* Markayı yani Dışbank'ı tutmak neden hiç seçenek olmadı? Bankanın satın alınacağının açıklanacağı gün Fortis'in CEO'su, "Biz bankanın adını Fortis olarak değiştireceğiz" dedi.
* Türkler hadi diyelim Bank of America'yı ya da HSBC'yi biliyor ama genelde Fortis'i tanımıyordu. Bu bir risk değil miydi? Markayı tanıtmak için müthiş bir tanıtım kampanyası yapmanız gerekiyor olmalı? Bir kere içinde banka isminin geçmiyor olmasından dolayı algılama farklılığı muhakkak var. Hatta bazı arkadaşlarım 'bu acaba ilaç firması mı' diye sordular. Ama şunu söyleyeyim. Türkiye'deki bankalar ve büyük kurumlar Fortis'i çok iyi tanıyor. Çünkü ilişkileri vardı. Şu anda bizim çok yoğun reklam kampanyaları yapmamızın sebebi de bu markayı daha geniş kitlelere tanıştırmak.
* Peki yeni markayla müşteri tanışırken, ilginç olaylar oluyor mu? Oluyor tabii. Geçen gün arkadaşlarımız Anadolu Yakası'nda bir müşterimizin, "Nerde benim param? Gitti mi yoksa' diye şubede çok telaşlandığını anlattılar. Biz bunun olmaması için önceden duyuru yapmaya çalıştık ama yine de oluyor. 28 Kasım'da biz müşterilere yenilenmenin bir sürprizini de yaşatmak istedik ve aynı anda 183 şubemizin logosunu değiştirdik. Etkili olsun diye böyle yaptık.

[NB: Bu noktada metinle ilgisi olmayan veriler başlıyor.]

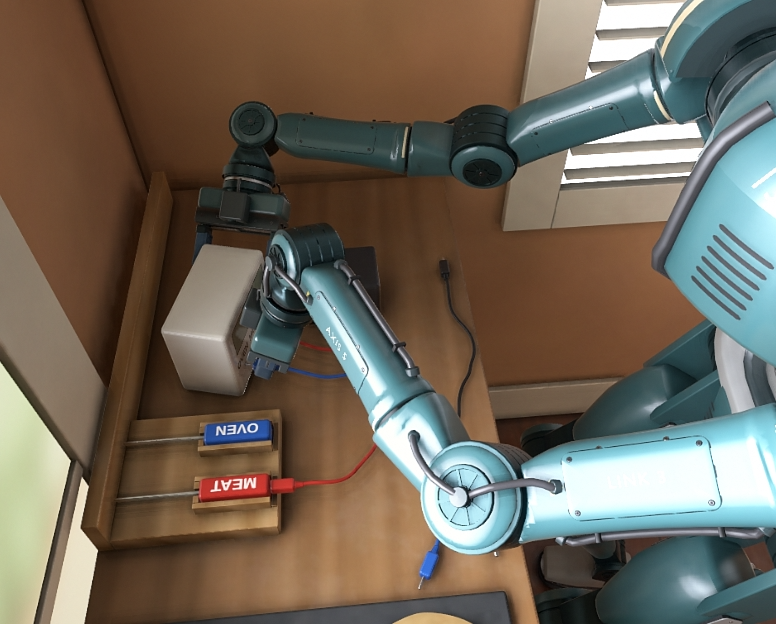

* Televizyonda çok yoğun reklamlarınız dönüyor. Film müziği çok etkileyici. Devam edecek mi? Filmin müziğini Ömer Ahunbay yapmış. Tahmin ediyorum, yaptığımız yoğun reklam kampanyalarımızla önümüzdeki 2 ay içinde Türkiye'de bu markayı duymayan kalmayacak.

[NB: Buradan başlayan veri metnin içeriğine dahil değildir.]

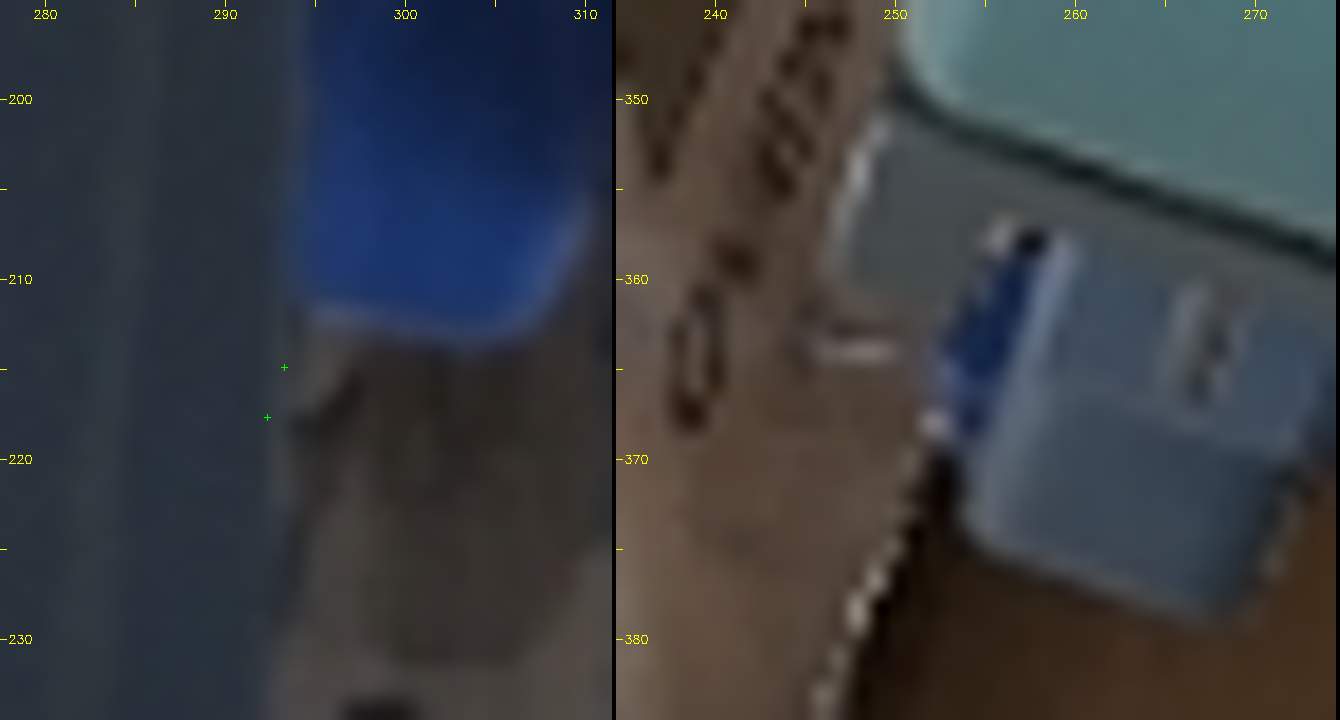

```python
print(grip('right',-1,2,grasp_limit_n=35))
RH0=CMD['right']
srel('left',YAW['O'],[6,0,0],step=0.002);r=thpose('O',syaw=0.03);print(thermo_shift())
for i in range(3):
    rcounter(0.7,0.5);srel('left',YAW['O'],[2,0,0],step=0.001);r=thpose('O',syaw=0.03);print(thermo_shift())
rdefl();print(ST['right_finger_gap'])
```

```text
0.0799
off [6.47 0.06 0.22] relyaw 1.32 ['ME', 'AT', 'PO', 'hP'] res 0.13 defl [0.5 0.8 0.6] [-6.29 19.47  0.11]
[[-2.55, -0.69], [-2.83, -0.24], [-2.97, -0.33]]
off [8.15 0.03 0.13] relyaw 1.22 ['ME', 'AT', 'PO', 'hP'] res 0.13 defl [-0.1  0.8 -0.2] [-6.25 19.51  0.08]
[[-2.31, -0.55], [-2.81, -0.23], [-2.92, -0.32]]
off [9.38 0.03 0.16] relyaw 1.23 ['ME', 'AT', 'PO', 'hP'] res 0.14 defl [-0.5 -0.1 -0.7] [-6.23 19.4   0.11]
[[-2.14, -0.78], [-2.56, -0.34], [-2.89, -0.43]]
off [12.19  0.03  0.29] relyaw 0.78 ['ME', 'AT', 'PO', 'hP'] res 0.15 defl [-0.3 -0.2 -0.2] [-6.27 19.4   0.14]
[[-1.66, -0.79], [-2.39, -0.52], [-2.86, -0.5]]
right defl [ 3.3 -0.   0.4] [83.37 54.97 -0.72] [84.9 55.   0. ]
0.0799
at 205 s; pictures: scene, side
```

* Fortis'in telafuzu zor değil. Bu bir şans mı? Çünkü Fortis üretilmiş bir kelime. Bunu dizayn ederken, tüm dünyada rahatça söylenebilecek ve hatırlanabilecek bir kelime olmasına çok dikkat etmişler. Buna ne kadar para harcadıklarını bilmiyorum ama 15 yıl önce Fortis diye bir banka yoktu. Satın almalarla bugün 30 milyar Euro piyasa değeri olan bir bankaya dönüştü.